Art Naturally Posted on January 5, 2008 by Mary AhernApril 1, 2009  

I was featured in a Newsday Business section article written by Arlene Gross. The excerpt focusing on my background and my life choices is copied below. If you’d like to see the article in it’s entirety you can see it on my website in the Press section.

Dream chasers

At midlife, taking lower pay to begin more satisfying careers

By Arlene Gross

Special to Newsday
11:07 AM EST, January 4, 2008

Newsday photo of Mary Ahern at ComputerMary Ahern had (experimented) in art for many years, but had never been able to actually make a career of it. Until four years ago, that is, when she made the switch to full-time artist.

“I had always been a creative artist,” the Northport resident, explained. “Life, however, intervened, and as a single parent, I was never able to create my art on a full-time basis.”

Changing careers at midlife is no small feat, and switching to one with substantially less earning potential is more difficult still. According to Randy Miller, founder and president of ReadyMinds, an online career counseling service, downsizing a career can be a source of great anxiety.

Newsday photo of Mary Ahern painting in studioYet for some people, any fear or hesitation is mitigated by the yearning to follow a dream.
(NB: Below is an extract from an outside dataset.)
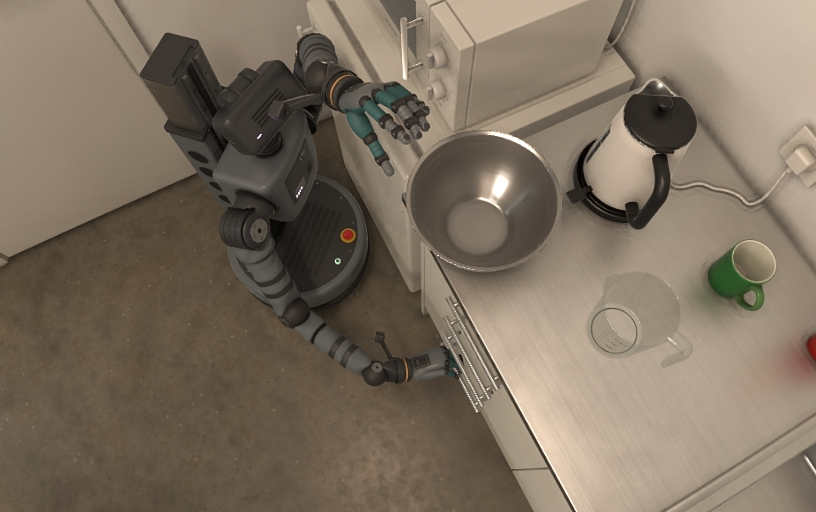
Seeking more spiritually uplifting endeavors can be the ultimate challenge, and Miller said any attendant loss of income is often compensated with a renewed sense of purpose and newfound happiness.

“There are a lot of people who go through life and think, ‘What if?'” Miller said. “With a strategic plan, coupled with the new passion and ultimate objective of doing something different, one can more easily achieve their ultimate goals.”

For Ahern, a new husband provided the impetus and financial support to move forward. Income, the couple concluded, was less relevant to the quality of their lives than the legacy they wish to leave behind.

“When we married, Dave urged me to follow my dream,” she recalled. “The hard part at first was trying to find inside myself what that dream actually was. You spend so much time marching forward and doing what you do, you lose the essence of yourself.”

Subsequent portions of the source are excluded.